Почувствовав, что упирается в матрац, она опустилась на кровать. Его взгляд не отрывался от обнаженных грудей. Он подошел и склонился над ней, опираясь на руки.
– Не так. И не в этот раз. – Шарлотта обхватила его ногами за талию, резким движением перевернулась вместе с ним и, уложив Пирса на спину, сама оказалась верхом на нем. – Сейчас моя очередь.
Когда она нагнулась к нему, чтобы поцеловать в небритую щеку, он тихо выругался. Кончиком языка Шарлотта провела вдоль его ключицы, дошла до груди, легонько покусала небольшие плоские соски. Затем села прямо, развела бедра в стороны, взяла груди в руки, приподняла, погладила, поиграла прямо перед ним. Круговыми движениями она принялась ласкать соски, пощипывать, чтобы напряглись и порозовели.
Пирс издал приглушенный стон.
– Ты меня убьешь.
Шарлотта только улыбнулась. Приложив палец к его губам, она провела им по подбородку, прочертила линию вдоль шеи, по груди, ниже, еще ниже… пока не наткнулась на вздувшийся гульфик бриджей и не задержалась на нем.
Она взялась за пуговицы на застежке. На этот раз ее пальцы действовали решительно, и он затаил дыхание. В этот момент Шарлотта просунула руку внутрь бриджей и выпустила на волю его мужское естество, пребывавшее в плену из оленьей кожи. Поласкала его, погладив вверх и вниз. Потом ее рука соскользнула ниже и добралась до шелковистой мягкой мошонки. Зажав напряженную плоть в руке, она наклонилась и коснулась головки кончиком языка.
Бедра у Пирса дернулись, и он пробормотал что-то на непонятном ей языке.
Приподняв голову, Шарлотта увидела, как он напряженно смотрит на нее. Пристально глядя ему в глаза, она снова наклонилась и на этот раз провела кончиком языка вокруг всей головки.
– Господи!
Это богохульство ничуть не смутило ее, наоборот: Шарлотта испытала прилив каких-то особенных сил.

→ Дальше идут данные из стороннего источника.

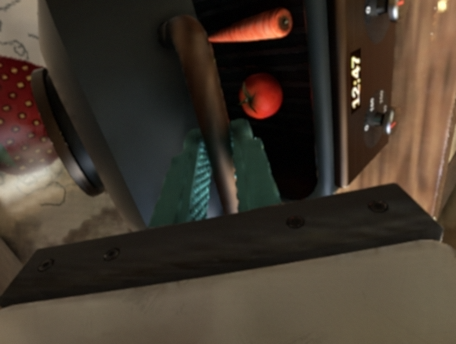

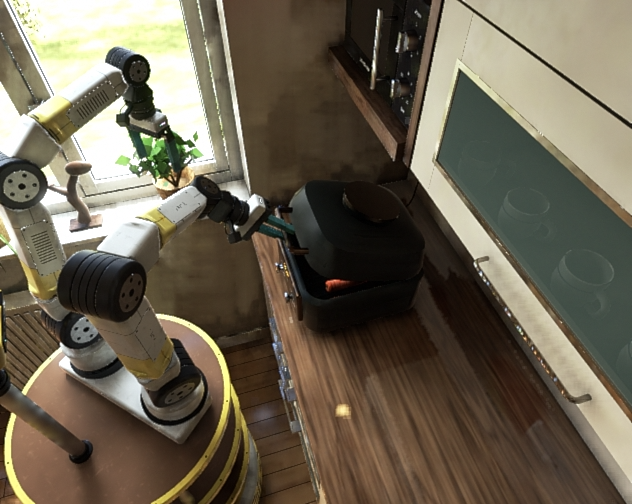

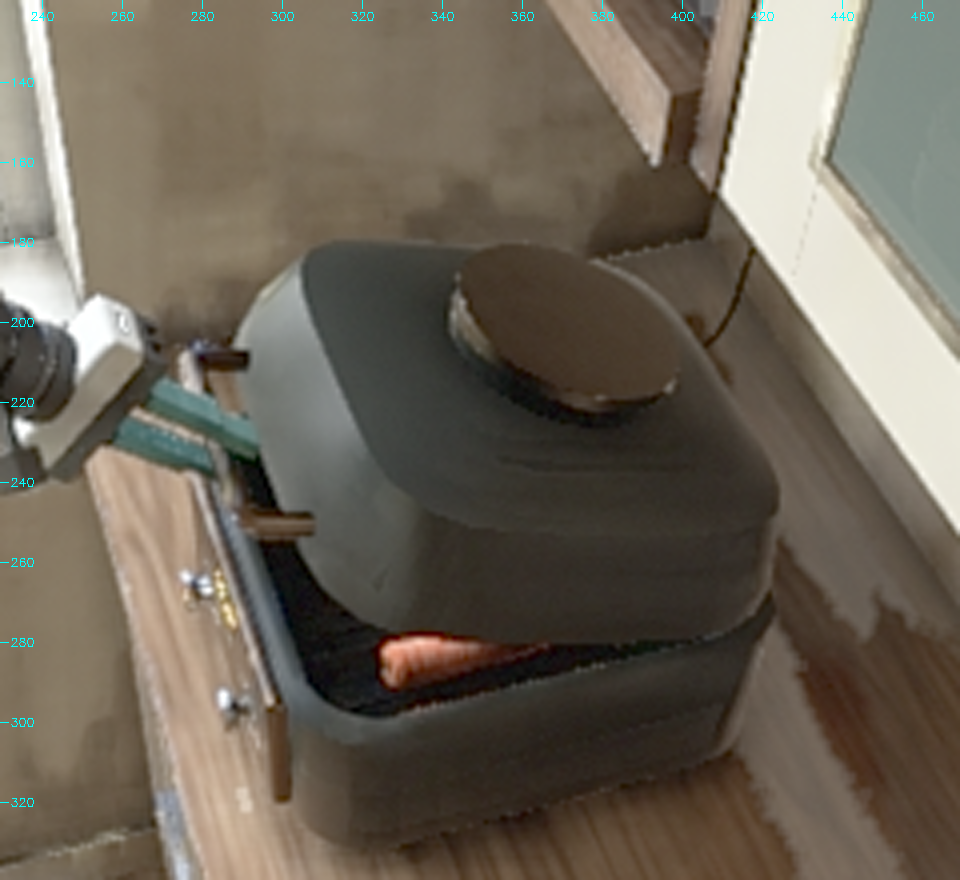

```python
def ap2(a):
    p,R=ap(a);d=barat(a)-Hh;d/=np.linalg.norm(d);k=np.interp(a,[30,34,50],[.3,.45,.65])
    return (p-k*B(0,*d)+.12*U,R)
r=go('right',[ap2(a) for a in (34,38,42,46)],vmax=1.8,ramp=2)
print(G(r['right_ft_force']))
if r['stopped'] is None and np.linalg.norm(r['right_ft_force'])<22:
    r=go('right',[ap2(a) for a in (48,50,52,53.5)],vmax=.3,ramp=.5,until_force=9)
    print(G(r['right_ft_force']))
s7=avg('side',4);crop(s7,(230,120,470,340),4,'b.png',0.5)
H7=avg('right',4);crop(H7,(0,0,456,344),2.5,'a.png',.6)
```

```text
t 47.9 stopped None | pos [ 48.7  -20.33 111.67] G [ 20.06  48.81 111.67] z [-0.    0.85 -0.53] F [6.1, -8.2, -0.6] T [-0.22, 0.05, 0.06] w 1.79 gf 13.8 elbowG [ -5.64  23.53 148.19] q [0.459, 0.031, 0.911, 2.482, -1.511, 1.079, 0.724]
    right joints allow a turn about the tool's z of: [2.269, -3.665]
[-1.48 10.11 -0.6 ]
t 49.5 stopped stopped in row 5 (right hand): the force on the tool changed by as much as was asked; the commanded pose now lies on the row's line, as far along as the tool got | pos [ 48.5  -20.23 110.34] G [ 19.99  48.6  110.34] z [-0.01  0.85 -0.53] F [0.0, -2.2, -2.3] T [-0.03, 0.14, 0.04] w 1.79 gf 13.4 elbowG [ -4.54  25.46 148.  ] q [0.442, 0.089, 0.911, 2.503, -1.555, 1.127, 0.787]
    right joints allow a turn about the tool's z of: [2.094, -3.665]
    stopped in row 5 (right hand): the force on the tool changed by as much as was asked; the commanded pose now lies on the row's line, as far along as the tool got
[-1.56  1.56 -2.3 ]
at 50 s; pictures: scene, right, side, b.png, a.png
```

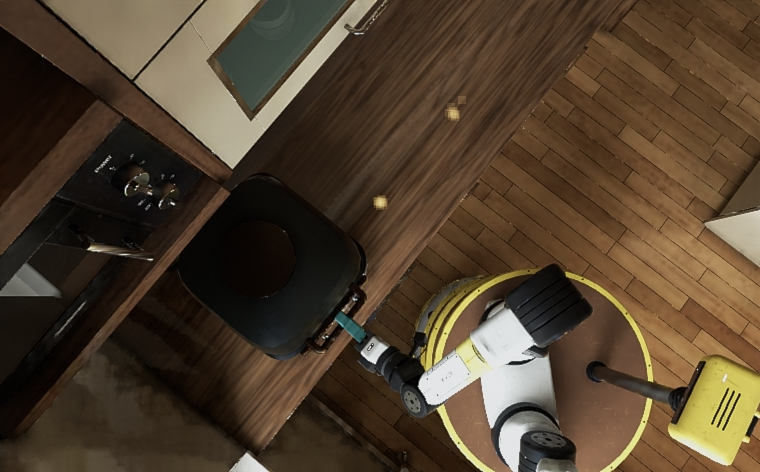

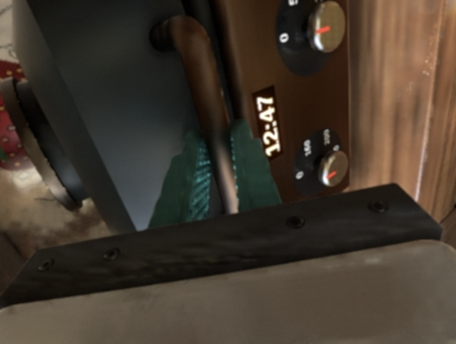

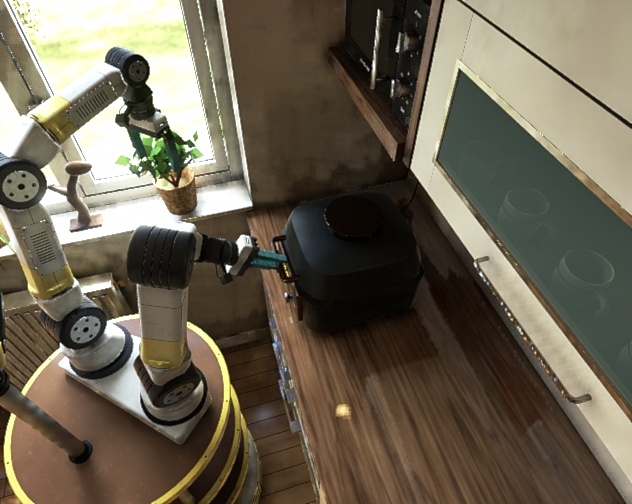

Затем выпрямилась. Пирс потянулся к ней. Но она перехватила его руки, переплела их пальцы и, разведя ему руки в стороны, прижала их к матрацу. Наклонилась вперед и легла на него всем телом. Волосы из распустившейся косы накрыли их обоих. Шарлотта сдвинулась на несколько дюймов вверх, чувствуя, как скользит по его напряженному естеству. Сладостное чувство! Направила его в себя и дюйм за дюймом, не торопясь, стала опускаться, пока не вобрала его целиком.
Задав медленный, ровный ритм, она покачивала бедрами, принимая его в себя и наслаждаясь полнотой ощущений. Его руки так и оставались прижатыми к матрацу. Шарлотта по-прежнему не отрываясь смотрела ему в глаза.
– Тебе так хорошо во мне, – зашептала она. – Ты такой большой, такой твердый!
Ей нравилось, когда Пирс говорил разные непристойности. Возможно, ему тоже понравится, когда он услышит их от нее.
Судя по всему, Шарлотта не ошиблась. Прогнувшись, Пирс начал отвечать на каждое ее движение своим встречным, но он заставил ускорить темп. Их движения соединились в едином порыве. Распущенные волосы щекотали ей соски, а ему щеки.
– Я больше не выдержу, – процедил Пирс сквозь стиснутые зубы. – Давай!
Шарлотта улыбнулась ему.
– Ты первый.
Отпустив его руки, она перенесла свой вес на локти и одновременно погрузила пальцы ему в волосы. Он подхватил ее под бедра и стал направлять движения вверх-вниз, ударяя в нее своими бедрами снизу все чаще и жестче. Его лицо исказилось от напряжения, лоб избороздили морщины, рот оскалился.
Несмотря ни на что, они непрерывно смотрели друг на друга. Взгляд его голубых глаз – ищущий, умоляющий – казалось, проникал в нее глубже, чем твердая плоть.
– Я люблю тебя, – выдохнула она, ощутив, как он еще больше увеличился в размерах внутри ее. – Люблю тебя, люблю, лю…
Пирс впился в нее поцелуем. Он мог заставить ее замолчать, но не мог лишить способности чувствовать. Ничто на земле не могло сдержать волну ликования, наполнившую сердце Шарлотты, или лишить блаженства, охватившего все ее существо.